DINWIDDIE – For some, the start of the fall season is marked by the changing of the leaves, breaking out a warm sweater, or enjoying their favorite warm beverage. For those living around the Richard Bland College complex, their season gets underway as pecans begin falling from the college’s sprawling groves, leading to the not-so-uncommon sight of people roaming the grounds to collect a batch of their own for delicious recipes.
But, over the past couple years and, more recently, the last few months, some in the community have expressed concern over perceived changes to the college’s policy regarding community access to the groves and some have taken those concerns to local and state leaders.
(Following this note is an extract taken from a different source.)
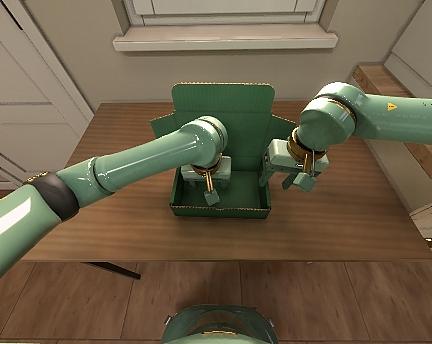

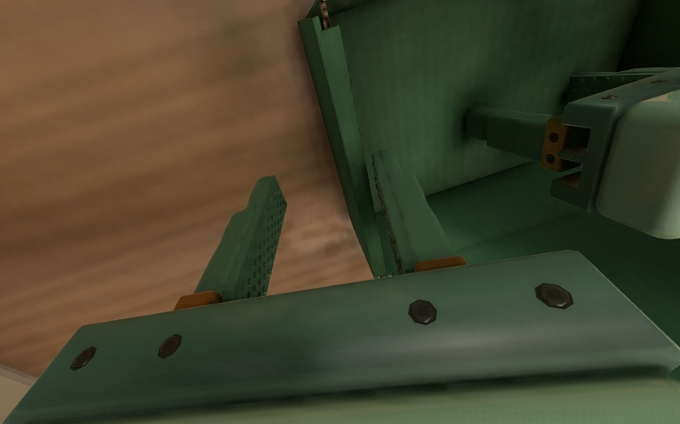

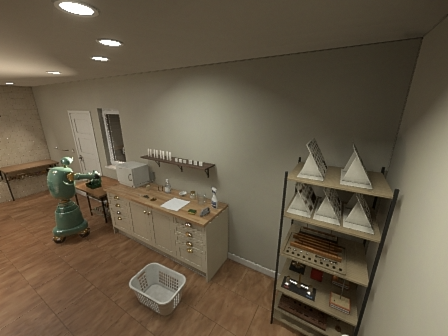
During the Prince George Board of Supervisors’ meeting in December, resident Indo Radant told supervisors that it was his understanding that the groves had been closed to the public to allow for the college to harvest the pecans and sell them.
Taking a picture of the signage fixed to the outside of the groves that says the area was closed for harvesting, Radant said the parking areas were also cordoned off in an effort to prevent people from parking and walking to the groves and collect their own pecans, adding that he was told by the college that they were selling the pecans.
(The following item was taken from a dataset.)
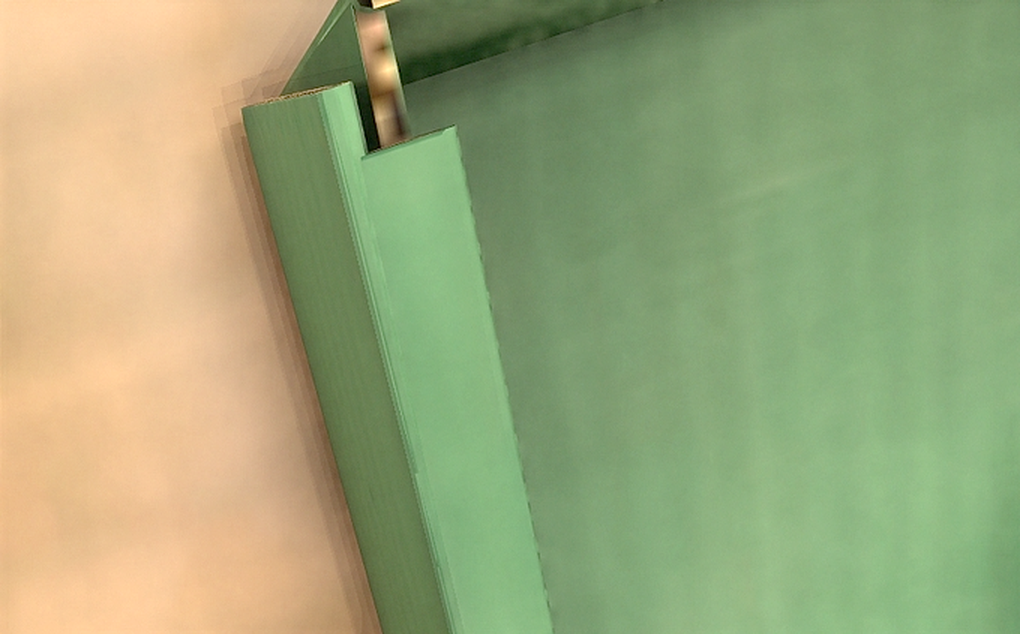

“This was not a good move,” Radant said of the closure of the groves for harvest. “People have come to the groves for many years and suddenly they closed it up.”
Others have echoed Radant’s sentiments with some long-time Richard Bland College pecan foragers saying they have stopped going to the groves after the college began charging for collection.
In an interview, Richard Bland College Director of Communications Joanne Williams confirmed that they are charging for pecans and, in an October 9 news release ahead of the October 15 harvest, they said, “RBC students will be manning the groves and community pickers will be asked to support the College’s educational mission by contributing $2 per pound for pecans they pick” during the times of 10 a.m. through 5 p.m. daily through November 15.
According to the news release, those funds “will be used to support students and the pecan grove,” which are the largest and oldest in the Commonwealth.
After November 15, the groves would be closed to the public, the release continued.
“We started harvesting pecans in 2013 and, during that time, we have tractors out there to get some of the pecans that don’t fall,” Williams said. “The closure is for the safety of anyone in the pecan grove so that won’t be harmed by any equipment.”
Speaking to the concerns raised by the community and during the Prince George Board of Supervisors meeting regarding the college charging pickers, Williams said the $2 per pound contribution instituted this year was voluntary.
“Some people paid for them, some didn’t,” she said. “That was okay with us.”
Williams said, in 2013 when they began harvesting the pecans, two of the university’s business classes used the college’s natural on-campus resource to teach students about marketing and taking a product from the beginning to the end of its life cycle.
“We have a partnership with Good Earth Peanut Company, who are alums of Richard Bland College, who shell them and put a coating on some of them and we do sell them,” she said. “Do we advertise tremendously that we are selling? No, we don’t because, particularly this year, we didn’t have a great season. If it doesn’t rain at exactly the right time, the trees don’t produce as much. Last year, they produced a lot more.”
“All that money goes back into maintaining the groves and it goes into the foundation for student scholarships,” Williams continued.
During his comments to the board, Radant told supervisors that last year, the groves were roped off with tape during the harvest and this year, signage accompanied closed parking lots during the harvest period. When asked, Williams said part of the closure was in an effort to keep pickers away from tractors and equipment that may be roaming through the groves during the November harvest.
“Also during that time, when we had the Pecan Festival at the end of October, we also had the ‘Barn of Terror,’ and we had that for a couple of weekends,” she remarked. “So we fixed it so you can only go into one parking lot then because we didn’t want people going to the ‘Barn of Terror’ before the event but that was only for a couple of weekends.”
Williams said the college and its groves remain open to the public to stroll through and pick pecans.
“People are certainly welcome here,” she said. “We have a lot of people who just walk through the groves and all over the college and we want the community to feel part of Richard Bland College and that Richard Bland is part of the community.”